Cassandra Metaphor As Horror Trope

In a classic example of the Cassandra horror trope, even the police don’t believe Jill (Amanda Seyfried) was ever abducted by a crazed serial killer. They believe she is the crazy one.

Emily Asher-Perrin describes the problem with this trope at Tor.com:

Some of [the lessons of horror stories] are cautionary, which explains all the teenaged kids making bad spring break choices. But some of these lessons are simply mirror images of terrors we know all too well—like a girl telling someone that she isn’t comfortable, and being told in response that she’s the worst kind of downer for daring to admit it.

I hate this trope more than anything, perhaps because of its ubiquity. Or perhaps because it asks the most basic question of all, one that our society struggles to answer even to this day:

Why didn’t you believe her?

She told you she heard something, or saw it out of the corner of her eye. She told you she was scared, that she didn’t want to go into that boarded up house or creaky old cabin, that she didn’t want to keep making out, that she didn’t like this corner of the woods. She told you she was scared and you laughed at her. She told you she had a bad feeling and you thought it was adorable. She whined at you and she tugged at your sleeve and sometimes she even begged you to leave it, to just go home deal with it all later. You thought that made her a wet blanket, or worse, a tease. As though that somehow mattered more than the sanctity of her life. Or yours.
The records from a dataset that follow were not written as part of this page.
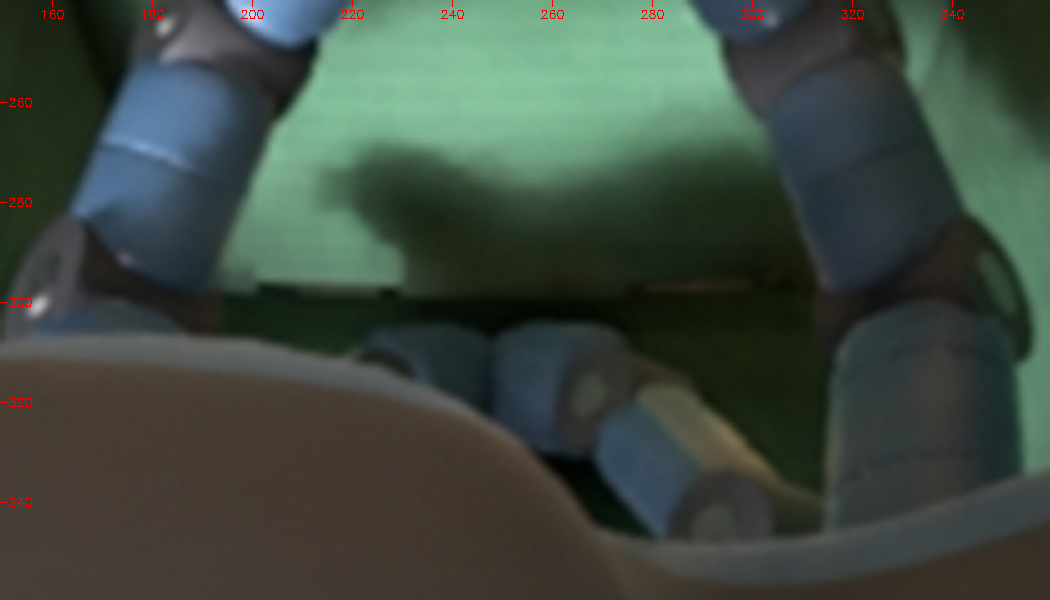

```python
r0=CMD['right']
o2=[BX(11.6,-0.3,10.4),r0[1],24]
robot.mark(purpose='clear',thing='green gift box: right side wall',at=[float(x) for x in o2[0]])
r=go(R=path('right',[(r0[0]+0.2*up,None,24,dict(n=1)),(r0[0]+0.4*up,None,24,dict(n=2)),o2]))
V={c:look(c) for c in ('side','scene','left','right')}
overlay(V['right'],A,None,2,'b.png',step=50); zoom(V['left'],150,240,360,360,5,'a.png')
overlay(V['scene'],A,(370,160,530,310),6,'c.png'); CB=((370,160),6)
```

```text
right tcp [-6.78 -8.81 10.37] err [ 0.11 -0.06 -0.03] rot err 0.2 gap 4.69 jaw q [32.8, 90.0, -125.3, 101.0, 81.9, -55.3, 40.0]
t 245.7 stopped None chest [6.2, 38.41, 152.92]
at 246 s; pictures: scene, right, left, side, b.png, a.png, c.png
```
But she was right. And you were wrong. And if you had just listened….

Every woman knows what this feels like, they know what it means. They know how hard the world works not to believe them. And this particular narrative device always feels like a pointed jab, a great big spotlight on that precise problem.

The Peril of Being Disbelieved and the Intuition of Women

What does this hackneyed, sexist horror trope have to do with Chicken Little?

These fables each exist at the extreme end of a continuum. Let’s call it the Continuum of Disbelief. While Chicken Little sees danger where there is none, and everyone believes him without questioning, Sarah Connor sees horror within the setting of The Terminator, is correct, and no one believes her. She ends up in a psychiatric hospital.

They do have something in common: The stars of the story meet a sorry end, or in ‘happy’ versions they win a pyrrhic victory.

But if we, as individuals, don’t voice our concerns, the Cassandras keep quiet. There is only one useful takeaway moral in Chicken Little fables, and it is not ‘Keep quiet when the world alarms you’. It is ‘Question what you see, feel and hear’.